Where to publish Applied AI Society content and why.


Core Platforms

Three platforms matter most:

PlatformPurpose
SubstackSource of truth for articles. Email subscriptions.
LinkedInReach. Cross-post articles with link to Substack.
YouTubeFull event recordings. Bingeable archive.

X (Twitter) is similar to LinkedIn: cross-post articles there too. Both platforms are trying to compete with Substack by promoting long-form content.


Articles: Substack First

Substack is home base for written content. Why:

  • Email subscriptions — Readers can subscribe and get notified
  • Permanence — Content lives in one canonical place
  • Ownership — You control the list, not the platform algorithm

Cross-posting strategy

  1. Publish the full article on Substack
  2. Post the same article on LinkedIn and X
  3. Add a line at the bottom: "Subscribe on Substack for more: [link]"

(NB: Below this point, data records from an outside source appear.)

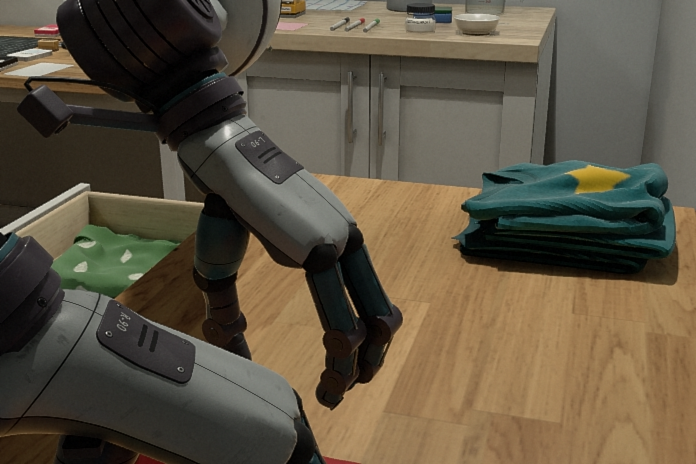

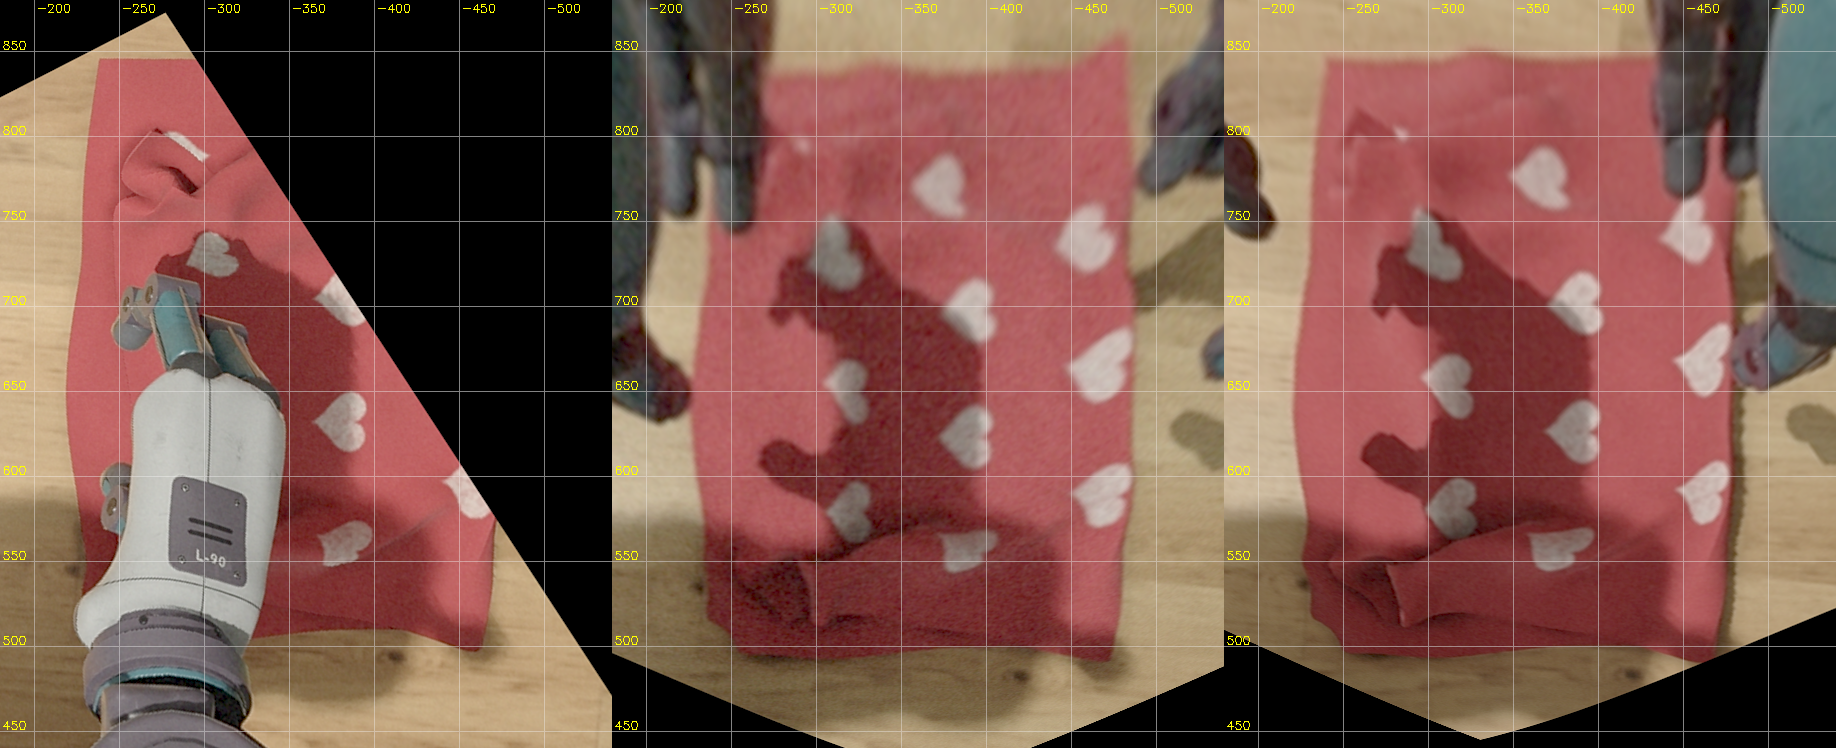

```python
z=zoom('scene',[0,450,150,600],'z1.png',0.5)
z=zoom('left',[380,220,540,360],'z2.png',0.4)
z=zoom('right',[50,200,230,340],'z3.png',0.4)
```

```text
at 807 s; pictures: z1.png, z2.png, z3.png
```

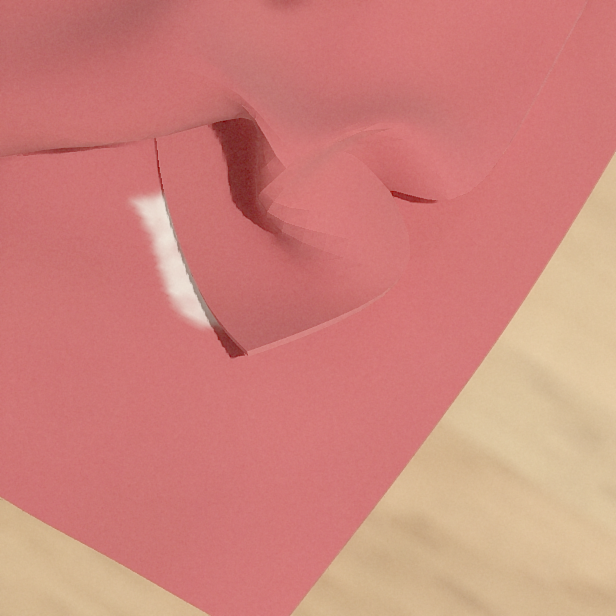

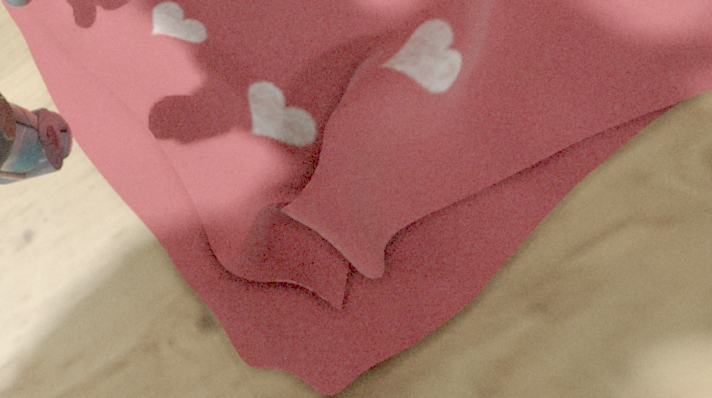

This meets readers where they are (LinkedIn feed, X timeline) while funneling interested people to Substack where they can subscribe.


Video: YouTube

YouTube is the default for video. Use it for:

  • Full event recordings — People can binge past events
  • Conference talks — As the society grows and hosts larger summits
  • Short clips — Highlights and reels (also post these natively on LinkedIn/Instagram/TikTok)

Think of YouTube like AI.Engineer's channel: a library of valuable talks that compounds over time.


Long-form Content Types

Two main categories:

1. Case study interviews

Practitioner profiles based on interviews. These live on Substack and get cross-posted.

See: Case Study Interviews

2. Event recaps and insights

Write-ups from events: what was discussed, key takeaways, interesting moments. These also live on Substack.


Why This Matters

The goal isn't content for content's sake. It's:

  1. Subjects share their profiles — When you publish a case study, the practitioner will share it with their network. This brings new people to the society.

  2. Events become evergreen — A 2-hour event reaches 50 people in the room. The YouTube recording and written recap reach hundreds more over time.

  3. Authority compounds — Each piece of content adds to the society's credibility. Over months and years, this becomes a moat.